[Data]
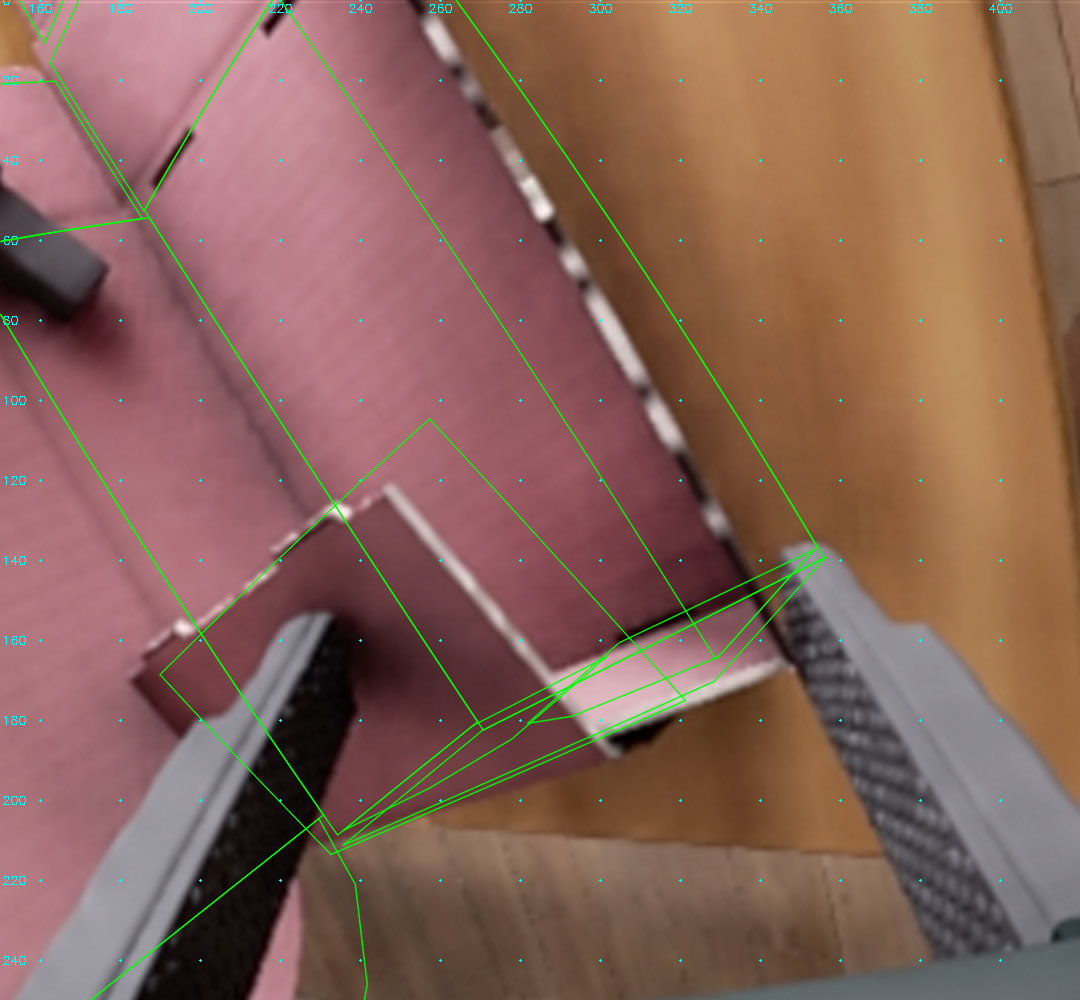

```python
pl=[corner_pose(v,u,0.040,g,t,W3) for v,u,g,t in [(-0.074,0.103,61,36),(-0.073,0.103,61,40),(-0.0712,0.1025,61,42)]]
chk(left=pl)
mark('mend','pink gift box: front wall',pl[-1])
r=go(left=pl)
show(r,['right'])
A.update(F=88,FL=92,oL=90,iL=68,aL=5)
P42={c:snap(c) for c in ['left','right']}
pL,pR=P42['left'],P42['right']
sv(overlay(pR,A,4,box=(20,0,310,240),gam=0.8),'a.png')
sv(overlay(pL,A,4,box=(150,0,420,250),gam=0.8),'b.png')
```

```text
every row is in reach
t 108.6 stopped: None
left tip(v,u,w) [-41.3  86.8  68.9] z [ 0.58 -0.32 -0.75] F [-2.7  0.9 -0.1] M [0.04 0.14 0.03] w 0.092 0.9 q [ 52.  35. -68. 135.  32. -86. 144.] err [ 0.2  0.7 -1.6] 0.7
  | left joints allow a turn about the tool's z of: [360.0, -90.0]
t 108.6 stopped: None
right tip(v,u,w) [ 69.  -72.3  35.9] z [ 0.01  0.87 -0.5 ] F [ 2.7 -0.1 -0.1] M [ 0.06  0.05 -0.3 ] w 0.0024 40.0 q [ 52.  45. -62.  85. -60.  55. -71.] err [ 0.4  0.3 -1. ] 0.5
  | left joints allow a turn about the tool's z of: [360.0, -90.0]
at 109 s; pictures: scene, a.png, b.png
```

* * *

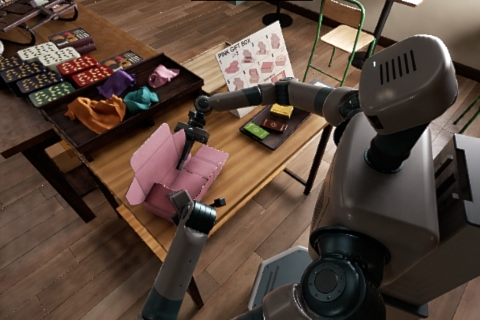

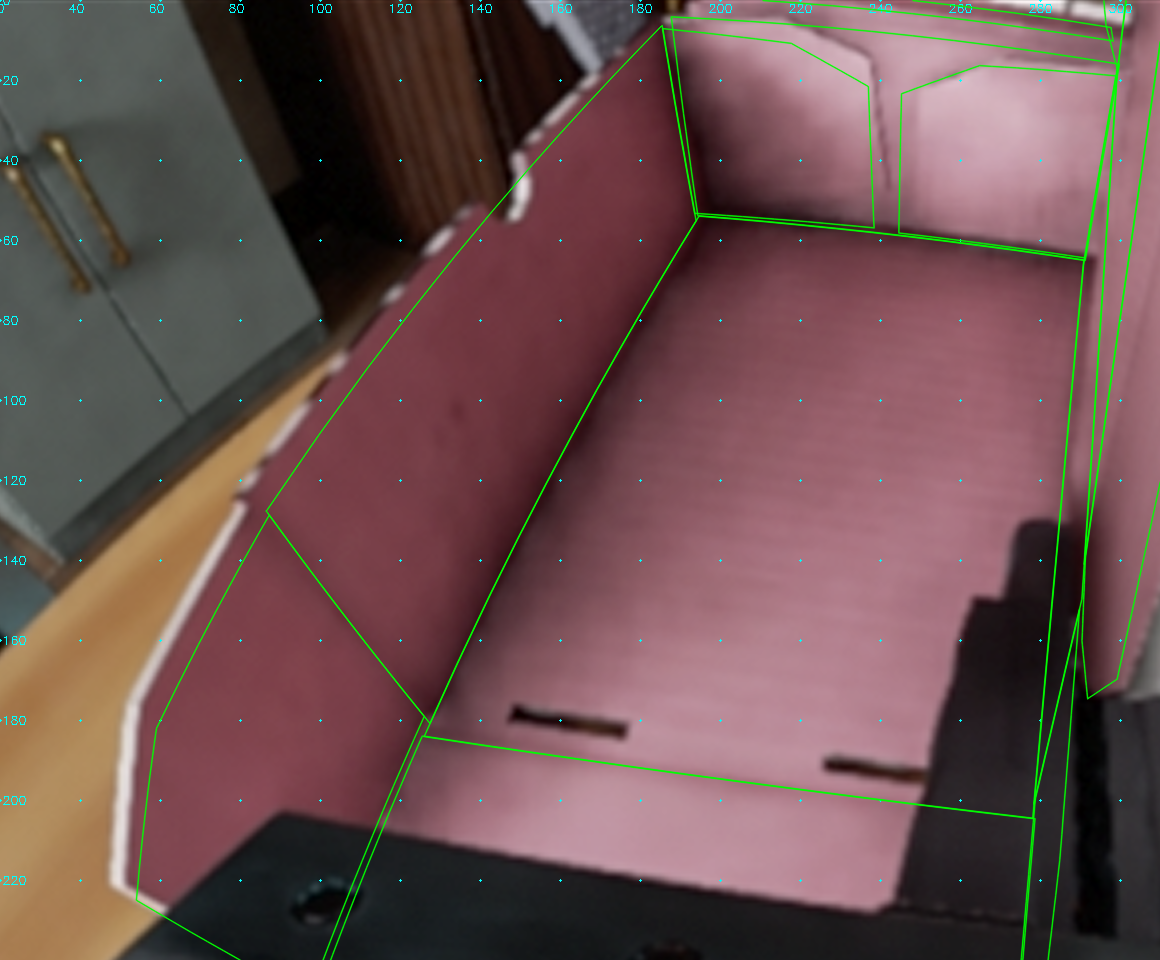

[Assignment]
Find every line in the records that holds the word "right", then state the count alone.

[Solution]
4